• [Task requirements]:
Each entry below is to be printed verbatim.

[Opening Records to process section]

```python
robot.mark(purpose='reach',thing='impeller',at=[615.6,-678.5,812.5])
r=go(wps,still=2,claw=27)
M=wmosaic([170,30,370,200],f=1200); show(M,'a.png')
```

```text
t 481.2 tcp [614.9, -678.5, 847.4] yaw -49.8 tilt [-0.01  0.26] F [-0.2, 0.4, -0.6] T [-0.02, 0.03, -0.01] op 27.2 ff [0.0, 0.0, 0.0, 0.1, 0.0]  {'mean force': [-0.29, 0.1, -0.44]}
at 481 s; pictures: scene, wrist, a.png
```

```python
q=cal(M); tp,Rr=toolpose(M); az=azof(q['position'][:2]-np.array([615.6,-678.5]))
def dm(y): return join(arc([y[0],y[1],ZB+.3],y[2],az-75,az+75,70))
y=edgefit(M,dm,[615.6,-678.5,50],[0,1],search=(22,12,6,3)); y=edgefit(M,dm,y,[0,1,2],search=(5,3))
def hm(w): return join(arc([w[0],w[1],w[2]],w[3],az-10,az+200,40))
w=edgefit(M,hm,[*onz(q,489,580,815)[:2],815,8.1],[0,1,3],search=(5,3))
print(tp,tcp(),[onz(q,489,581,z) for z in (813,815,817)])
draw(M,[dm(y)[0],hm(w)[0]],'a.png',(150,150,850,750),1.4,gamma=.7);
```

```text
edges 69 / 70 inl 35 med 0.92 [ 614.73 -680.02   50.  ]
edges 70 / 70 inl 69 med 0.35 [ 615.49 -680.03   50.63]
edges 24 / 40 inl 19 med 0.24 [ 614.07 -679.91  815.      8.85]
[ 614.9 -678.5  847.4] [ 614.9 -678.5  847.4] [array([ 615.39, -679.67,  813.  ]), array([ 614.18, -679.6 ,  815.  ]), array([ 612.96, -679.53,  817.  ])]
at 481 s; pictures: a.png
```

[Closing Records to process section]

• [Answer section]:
```python
robot.mark(purpose='reach',thing='impeller',at=[615.6,-678.5,812.5])
r=go(wps,still=2,claw=27)
M=wmosaic([170,30,370,200],f=1200); show(M,'a.png')
```

```text
t 481.2 tcp [614.9, -678.5, 847.4] yaw -49.8 tilt [-0.01  0.26] F [-0.2, 0.4, -0.6] T [-0.02, 0.03, -0.01] op 27.2 ff [0.0, 0.0, 0.0, 0.1, 0.0]  {'mean force': [-0.29, 0.1, -0.44]}
at 481 s; pictures: scene, wrist, a.png
```

```python
q=cal(M); tp,Rr=toolpose(M); az=azof(q['position'][:2]-np.array([615.6,-678.5]))
def dm(y): return join(arc([y[0],y[1],ZB+.3],y[2],az-75,az+75,70))
y=edgefit(M,dm,[615.6,-678.5,50],[0,1],search=(22,12,6,3)); y=edgefit(M,dm,y,[0,1,2],search=(5,3))
def hm(w): return join(arc([w[0],w[1],w[2]],w[3],az-10,az+200,40))
w=edgefit(M,hm,[*onz(q,489,580,815)[:2],815,8.1],[0,1,3],search=(5,3))
print(tp,tcp(),[onz(q,489,581,z) for z in (813,815,817)])
draw(M,[dm(y)[0],hm(w)[0]],'a.png',(150,150,850,750),1.4,gamma=.7);
```

```text
edges 69 / 70 inl 35 med 0.92 [ 614.73 -680.02   50.  ]
edges 70 / 70 inl 69 med 0.35 [ 615.49 -680.03   50.63]
edges 24 / 40 inl 19 med 0.24 [ 614.07 -679.91  815.      8.85]
[ 614.9 -678.5  847.4] [ 614.9 -678.5  847.4] [array([ 615.39, -679.67,  813.  ]), array([ 614.18, -679.6 ,  815.  ]), array([ 612.96, -679.53,  817.  ])]
at 481 s; pictures: a.png
```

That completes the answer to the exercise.